On 17 September 2009, NTV announced it would divest itself of shares in the club and transfer it to a new holding company, Tokyo Verdy Holdings, ending 40 years of Yomiuri/NTV direct financial support. The J.League approved the transfer, but made it a condition that Verdy find a new sponsor by 16 November or risk not being able to play J2 football for the 2010 season.

In October 2010, Tokyo Verdy signed a five-year sponsorship deal with sports retail store and apparel company Xebio.
The sponsorship deal saw the Xebio logo placed on Tokyo Verdy's kit and included naming rights for two regular season home games. Xebio also produced the clubs football kit, although under their sports brand "Ennerre". After talks with Xebio, several companies decided to invest in the company and the new Xebio led administration was announced in November.

The club suffered a mere respite from heartbreak during the 2018 season, when they finished 6th, qualifying then for the promotion/relegation playoffs.

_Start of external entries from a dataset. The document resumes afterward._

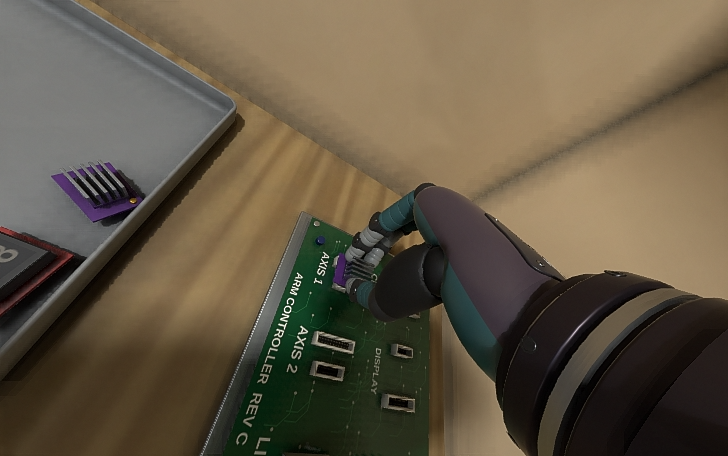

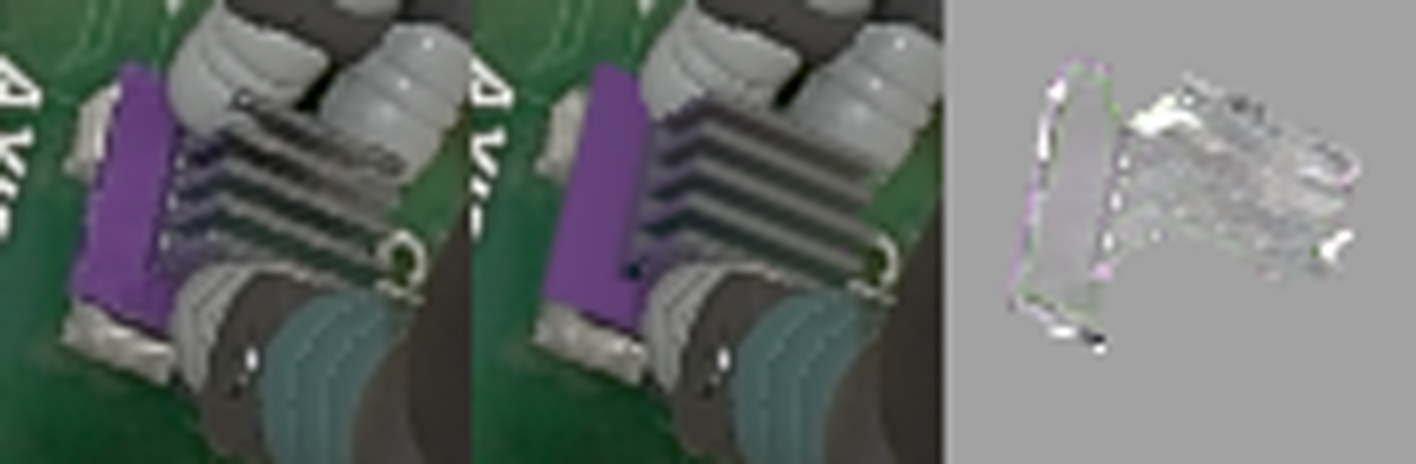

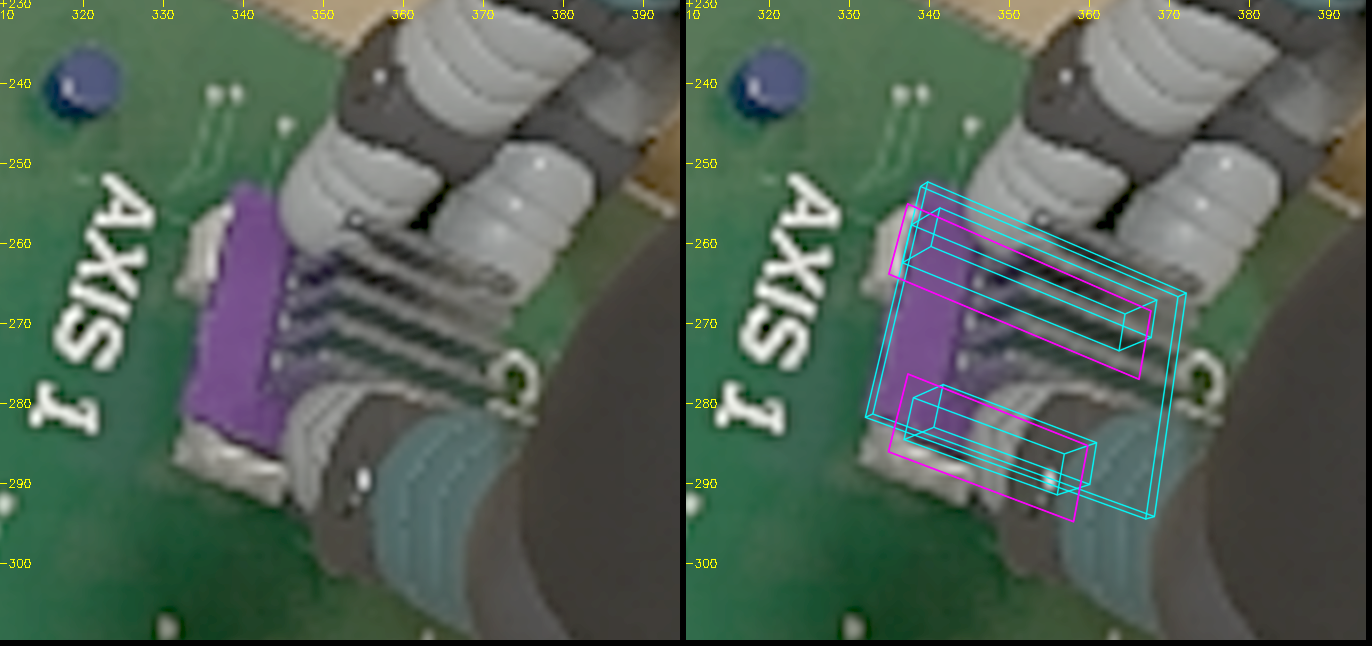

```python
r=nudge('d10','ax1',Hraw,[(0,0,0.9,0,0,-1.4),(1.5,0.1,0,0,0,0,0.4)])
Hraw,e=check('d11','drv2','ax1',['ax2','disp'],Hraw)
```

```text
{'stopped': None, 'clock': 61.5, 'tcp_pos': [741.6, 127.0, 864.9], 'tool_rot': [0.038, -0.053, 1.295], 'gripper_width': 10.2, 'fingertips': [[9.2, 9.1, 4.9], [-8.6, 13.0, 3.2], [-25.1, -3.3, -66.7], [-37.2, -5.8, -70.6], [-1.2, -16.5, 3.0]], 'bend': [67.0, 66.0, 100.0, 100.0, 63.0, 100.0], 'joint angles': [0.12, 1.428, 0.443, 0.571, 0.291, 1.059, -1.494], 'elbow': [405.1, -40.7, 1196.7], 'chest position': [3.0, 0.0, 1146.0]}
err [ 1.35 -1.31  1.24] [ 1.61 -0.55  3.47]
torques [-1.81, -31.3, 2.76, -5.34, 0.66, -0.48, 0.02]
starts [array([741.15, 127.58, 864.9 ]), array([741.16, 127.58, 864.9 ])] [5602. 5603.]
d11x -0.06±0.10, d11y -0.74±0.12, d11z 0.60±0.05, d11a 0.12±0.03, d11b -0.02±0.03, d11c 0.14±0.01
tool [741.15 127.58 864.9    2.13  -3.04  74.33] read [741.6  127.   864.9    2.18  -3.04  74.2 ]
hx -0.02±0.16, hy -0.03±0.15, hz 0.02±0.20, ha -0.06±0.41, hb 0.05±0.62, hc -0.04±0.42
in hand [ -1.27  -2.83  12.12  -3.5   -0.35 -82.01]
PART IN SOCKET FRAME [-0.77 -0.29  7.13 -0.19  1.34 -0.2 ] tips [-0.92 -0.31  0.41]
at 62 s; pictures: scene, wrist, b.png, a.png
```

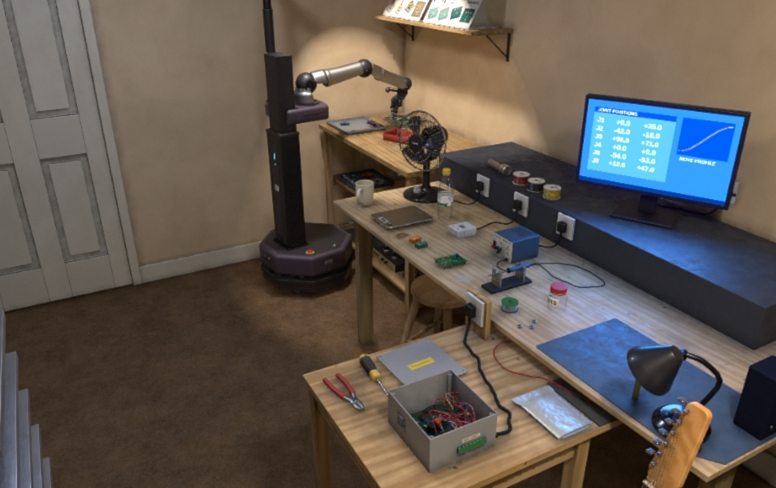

They beat Omiya Ardija 1–0 in the 1st round, and repeated the script against Yokohama FC in the semi-final. They ended just one game short of a J1 League comeback, having lost in the final by 2–0 against Júbilo Iwata, which saw the promotion hopes fade away for another time. Ever since being relegated to the J2 at the end of 2008 season, the club were unable to return to the J1 and continue to compete in J2 League until 2023 season.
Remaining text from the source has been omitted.